Acadian.org  Yvon CYR, who began this website, once informed me that it was "The FIRST (1991) and still the BEST Acadian-Cajun resource site on the internet, providing visitors information of available 'specific family' genealogy CD-ROMs, a graphic image of your own Family Crest, and tons of Acadian-Cajun historical text information."  You can find t-shirts and mugs there, too!  Yvon is no longer with us, but his website is still on line, administered by son Denis, and it's bigger and better than ever. 

Acadian Memorial  No visit to South Louisiana is complete without a stop at the Acadian Memorial in downtown St. Martinville.  The Memorial is only a stone's throw from the Evangeline Oak.  The view of Bayou Teche from the boardwalk next to the Memorial is unforgettable.

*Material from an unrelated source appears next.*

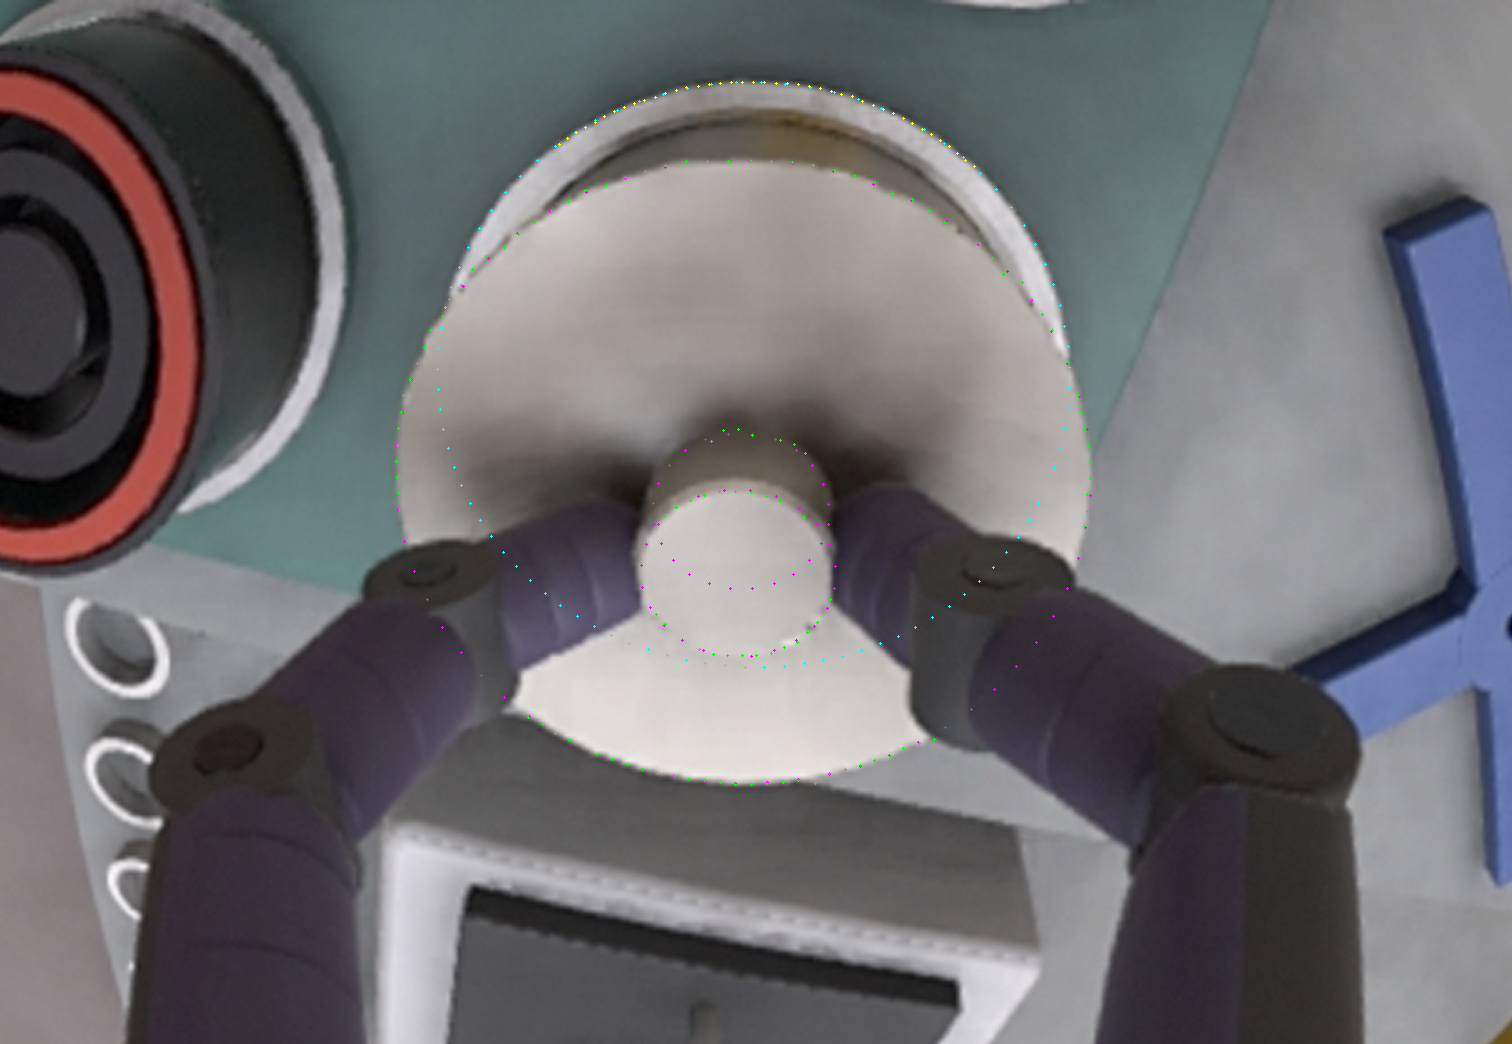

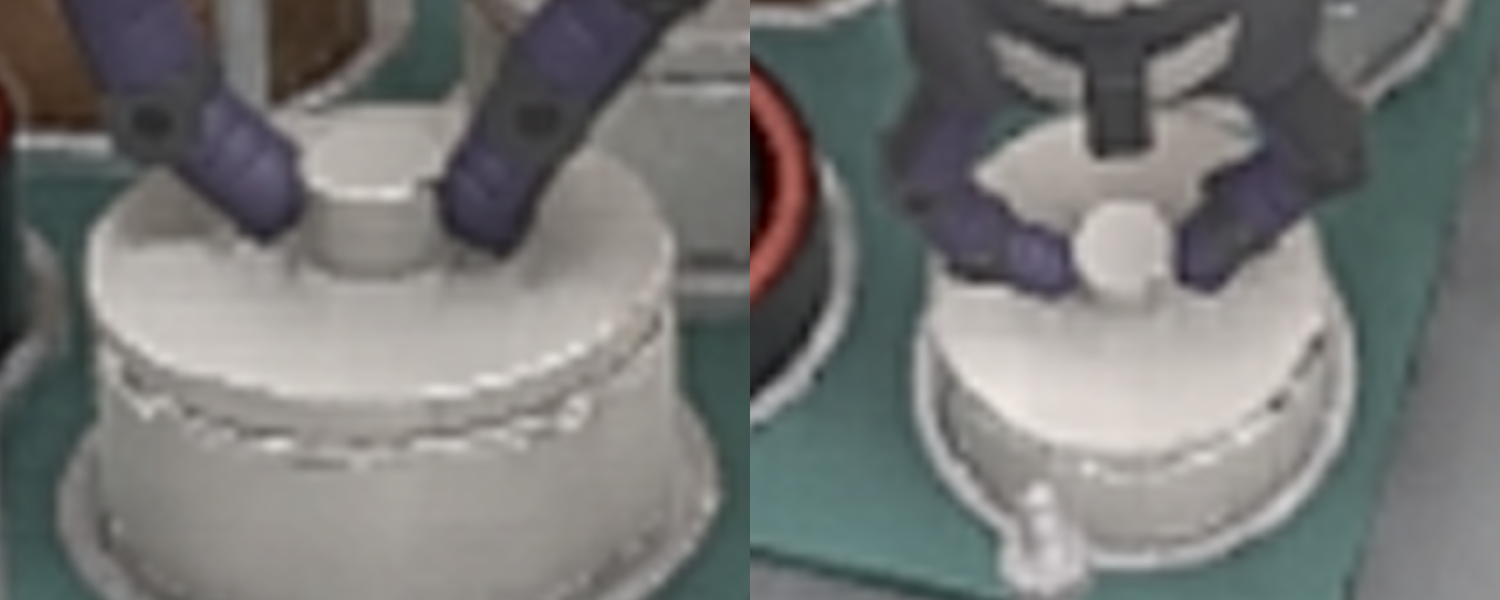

Acadian Museum  This museum in Erath, Louisiana, has recovered from the ravages of Hurricane Rita.  Its website has a new look, and it's nice, cheres.  This is the little museum started by noted Acadian/Cajun activist Warren Perrin, president of CODIFIL. You can even purchase a copy of the Queen's "apology" to the Acadian people from this site.  Take especial note of the Living Legends section, and you'll find some familiar faces there. 

Bayoutales

Histoire de Bourgeois - The Bourgeois Story  ( http://histoire-de-bourgeois.ca ) BOURGEOIS family genealogy; Acadian descendants of Jacques dit Jacob BOURGEOIS and Jeanne TRAHAN married in Port-Royal (1642).  The site contains data for over 10000 BOURGEOIS’ of Acadian descent from the United States and Canada and their families.

thecajuns.com  The web master of this excellent site is Acadian/Cajun genealogist Stanley LEBLANC, native of Louisiana and currently living in Dallas, Texas.

Doucet Family

Encyclopedia of Cajun Culture  Shane BERNARD and his wife maintain this excellent site that covers just about everything there is to know about the Cajun people.

The Guédry-Labine Family website is as fine an effort as there is in Acadian genealogy.  This site contains information on other Acadian families as well.  [Still under reconstruction by webmaster Marty Guidry]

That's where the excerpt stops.